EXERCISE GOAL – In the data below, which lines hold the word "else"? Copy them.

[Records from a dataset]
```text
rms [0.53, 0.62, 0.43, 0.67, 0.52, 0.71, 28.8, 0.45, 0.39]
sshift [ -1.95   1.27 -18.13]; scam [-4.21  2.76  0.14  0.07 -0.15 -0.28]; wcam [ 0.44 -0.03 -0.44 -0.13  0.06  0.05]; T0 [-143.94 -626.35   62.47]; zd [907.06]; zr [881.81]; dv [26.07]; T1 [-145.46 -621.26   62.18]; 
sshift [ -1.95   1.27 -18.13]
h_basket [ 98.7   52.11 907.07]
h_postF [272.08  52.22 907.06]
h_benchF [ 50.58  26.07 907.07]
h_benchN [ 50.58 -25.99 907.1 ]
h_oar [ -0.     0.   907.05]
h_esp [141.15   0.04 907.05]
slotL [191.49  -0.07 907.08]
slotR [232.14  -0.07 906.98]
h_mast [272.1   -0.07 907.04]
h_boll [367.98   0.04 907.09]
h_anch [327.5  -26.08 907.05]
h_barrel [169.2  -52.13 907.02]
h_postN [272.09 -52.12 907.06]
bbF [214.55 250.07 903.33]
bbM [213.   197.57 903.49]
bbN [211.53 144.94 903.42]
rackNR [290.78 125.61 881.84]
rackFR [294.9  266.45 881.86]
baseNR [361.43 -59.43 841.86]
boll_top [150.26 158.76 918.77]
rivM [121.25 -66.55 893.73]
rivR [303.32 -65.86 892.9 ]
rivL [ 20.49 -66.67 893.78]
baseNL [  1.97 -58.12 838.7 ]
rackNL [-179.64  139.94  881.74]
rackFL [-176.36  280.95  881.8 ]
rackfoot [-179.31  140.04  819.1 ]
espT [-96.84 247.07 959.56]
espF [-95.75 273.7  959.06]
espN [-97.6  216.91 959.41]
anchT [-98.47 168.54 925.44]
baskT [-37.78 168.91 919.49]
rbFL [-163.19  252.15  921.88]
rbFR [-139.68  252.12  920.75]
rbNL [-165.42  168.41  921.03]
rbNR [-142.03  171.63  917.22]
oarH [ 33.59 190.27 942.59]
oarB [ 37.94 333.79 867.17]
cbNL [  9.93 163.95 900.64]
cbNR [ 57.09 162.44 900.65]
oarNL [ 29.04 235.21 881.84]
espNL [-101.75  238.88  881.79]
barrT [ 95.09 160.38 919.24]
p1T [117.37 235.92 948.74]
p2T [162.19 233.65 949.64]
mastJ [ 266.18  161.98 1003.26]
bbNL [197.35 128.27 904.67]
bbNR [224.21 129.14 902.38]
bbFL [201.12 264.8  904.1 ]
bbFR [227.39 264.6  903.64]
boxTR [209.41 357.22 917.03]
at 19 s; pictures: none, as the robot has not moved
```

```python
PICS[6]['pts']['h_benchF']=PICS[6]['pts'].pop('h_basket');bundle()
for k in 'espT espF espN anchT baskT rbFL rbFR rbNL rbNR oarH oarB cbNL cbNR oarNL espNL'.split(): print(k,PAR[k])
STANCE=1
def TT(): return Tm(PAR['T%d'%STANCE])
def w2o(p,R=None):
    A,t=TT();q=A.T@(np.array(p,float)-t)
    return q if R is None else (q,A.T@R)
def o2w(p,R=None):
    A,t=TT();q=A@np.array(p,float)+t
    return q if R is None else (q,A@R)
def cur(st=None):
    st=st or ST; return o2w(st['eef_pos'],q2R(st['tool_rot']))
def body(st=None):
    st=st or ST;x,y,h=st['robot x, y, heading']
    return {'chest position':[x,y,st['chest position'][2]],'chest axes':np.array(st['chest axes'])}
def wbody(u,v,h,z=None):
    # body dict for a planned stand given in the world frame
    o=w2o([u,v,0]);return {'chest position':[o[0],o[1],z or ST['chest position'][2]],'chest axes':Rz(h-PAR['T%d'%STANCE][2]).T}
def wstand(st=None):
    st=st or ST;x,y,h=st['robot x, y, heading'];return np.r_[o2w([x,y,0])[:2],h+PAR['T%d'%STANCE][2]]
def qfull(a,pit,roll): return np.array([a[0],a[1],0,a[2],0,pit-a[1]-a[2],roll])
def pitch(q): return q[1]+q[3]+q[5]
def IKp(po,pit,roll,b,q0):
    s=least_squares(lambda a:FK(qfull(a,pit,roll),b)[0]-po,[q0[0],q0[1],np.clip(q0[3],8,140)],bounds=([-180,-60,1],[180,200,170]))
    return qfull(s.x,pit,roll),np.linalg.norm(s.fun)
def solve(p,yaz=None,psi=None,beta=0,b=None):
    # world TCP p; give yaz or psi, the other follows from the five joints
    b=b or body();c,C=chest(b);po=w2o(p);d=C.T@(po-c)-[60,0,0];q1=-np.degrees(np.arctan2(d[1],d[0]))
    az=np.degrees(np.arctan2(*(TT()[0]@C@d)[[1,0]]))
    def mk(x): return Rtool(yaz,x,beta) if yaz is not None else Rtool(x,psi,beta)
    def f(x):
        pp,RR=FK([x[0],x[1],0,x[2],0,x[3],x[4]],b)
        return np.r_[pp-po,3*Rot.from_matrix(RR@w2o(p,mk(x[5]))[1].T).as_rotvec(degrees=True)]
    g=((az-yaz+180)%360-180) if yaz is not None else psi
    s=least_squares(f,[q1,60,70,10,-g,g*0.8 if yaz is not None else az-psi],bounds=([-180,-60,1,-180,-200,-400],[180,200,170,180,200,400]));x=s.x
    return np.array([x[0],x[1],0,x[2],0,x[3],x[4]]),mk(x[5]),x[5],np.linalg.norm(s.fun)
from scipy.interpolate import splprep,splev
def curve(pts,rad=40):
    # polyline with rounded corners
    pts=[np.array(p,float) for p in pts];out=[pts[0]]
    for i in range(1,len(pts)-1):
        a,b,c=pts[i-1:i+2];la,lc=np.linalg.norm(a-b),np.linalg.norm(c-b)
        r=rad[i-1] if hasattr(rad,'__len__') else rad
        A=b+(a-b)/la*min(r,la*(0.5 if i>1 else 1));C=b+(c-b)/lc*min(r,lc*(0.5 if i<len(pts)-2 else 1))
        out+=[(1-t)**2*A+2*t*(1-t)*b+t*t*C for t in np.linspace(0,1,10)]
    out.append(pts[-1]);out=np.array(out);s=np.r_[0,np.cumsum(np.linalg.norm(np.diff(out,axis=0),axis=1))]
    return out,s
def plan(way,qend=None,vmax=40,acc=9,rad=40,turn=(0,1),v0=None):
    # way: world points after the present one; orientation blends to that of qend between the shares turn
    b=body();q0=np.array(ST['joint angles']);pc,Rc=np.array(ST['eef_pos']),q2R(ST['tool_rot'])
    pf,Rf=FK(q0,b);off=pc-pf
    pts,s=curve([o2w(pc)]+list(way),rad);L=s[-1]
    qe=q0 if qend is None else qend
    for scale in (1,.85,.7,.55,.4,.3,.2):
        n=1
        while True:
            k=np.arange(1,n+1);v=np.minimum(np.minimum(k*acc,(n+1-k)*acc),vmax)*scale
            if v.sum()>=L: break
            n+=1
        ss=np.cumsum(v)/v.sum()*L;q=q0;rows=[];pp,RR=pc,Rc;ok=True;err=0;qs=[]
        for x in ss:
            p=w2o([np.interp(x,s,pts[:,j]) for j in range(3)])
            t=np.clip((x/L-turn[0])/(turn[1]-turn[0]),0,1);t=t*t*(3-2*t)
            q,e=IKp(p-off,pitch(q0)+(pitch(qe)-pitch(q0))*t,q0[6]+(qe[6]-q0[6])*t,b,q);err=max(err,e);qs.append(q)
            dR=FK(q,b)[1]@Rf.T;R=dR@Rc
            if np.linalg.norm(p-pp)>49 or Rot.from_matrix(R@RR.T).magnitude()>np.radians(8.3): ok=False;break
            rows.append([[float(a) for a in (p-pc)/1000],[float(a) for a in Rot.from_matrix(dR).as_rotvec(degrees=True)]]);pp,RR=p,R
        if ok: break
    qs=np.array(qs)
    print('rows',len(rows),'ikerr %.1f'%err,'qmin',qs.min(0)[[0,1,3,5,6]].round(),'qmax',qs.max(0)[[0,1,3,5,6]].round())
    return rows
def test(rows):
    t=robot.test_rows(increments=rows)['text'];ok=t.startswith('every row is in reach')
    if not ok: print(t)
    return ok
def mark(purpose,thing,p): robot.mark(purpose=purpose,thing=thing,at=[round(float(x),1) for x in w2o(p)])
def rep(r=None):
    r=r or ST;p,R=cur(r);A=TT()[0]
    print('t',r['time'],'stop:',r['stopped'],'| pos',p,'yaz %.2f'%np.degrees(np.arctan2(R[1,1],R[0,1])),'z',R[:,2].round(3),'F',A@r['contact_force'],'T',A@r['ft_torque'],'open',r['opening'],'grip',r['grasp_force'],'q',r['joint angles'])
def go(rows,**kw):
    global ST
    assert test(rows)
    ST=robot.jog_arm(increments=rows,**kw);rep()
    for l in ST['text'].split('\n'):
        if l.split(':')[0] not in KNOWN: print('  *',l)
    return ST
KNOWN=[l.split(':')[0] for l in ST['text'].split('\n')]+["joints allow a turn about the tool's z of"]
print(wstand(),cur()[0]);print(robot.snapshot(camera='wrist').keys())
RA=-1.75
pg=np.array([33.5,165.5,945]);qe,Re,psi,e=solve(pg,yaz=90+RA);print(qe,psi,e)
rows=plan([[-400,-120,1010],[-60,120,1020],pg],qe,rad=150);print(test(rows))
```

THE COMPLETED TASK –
    return q if R is None else (q,A.T@R)
    return q if R is None else (q,A@R)
    def mk(x): return Rtool(yaz,x,beta) if yaz is not None else Rtool(x,psi,beta)
    g=((az-yaz+180)%360-180) if yaz is not None else psi
    s=least_squares(f,[q1,60,70,10,-g,g*0.8 if yaz is not None else az-psi],bounds=([-180,-60,1,-180,-200,-400],[180,200,170,180,200,400]));x=s.x
        r=rad[i-1] if hasattr(rad,'__len__') else rad
        A=b+(a-b)/la*min(r,la*(0.5 if i>1 else 1));C=b+(c-b)/lc*min(r,lc*(0.5 if i<len(pts)-2 else 1))
    qe=q0 if qend is None else qend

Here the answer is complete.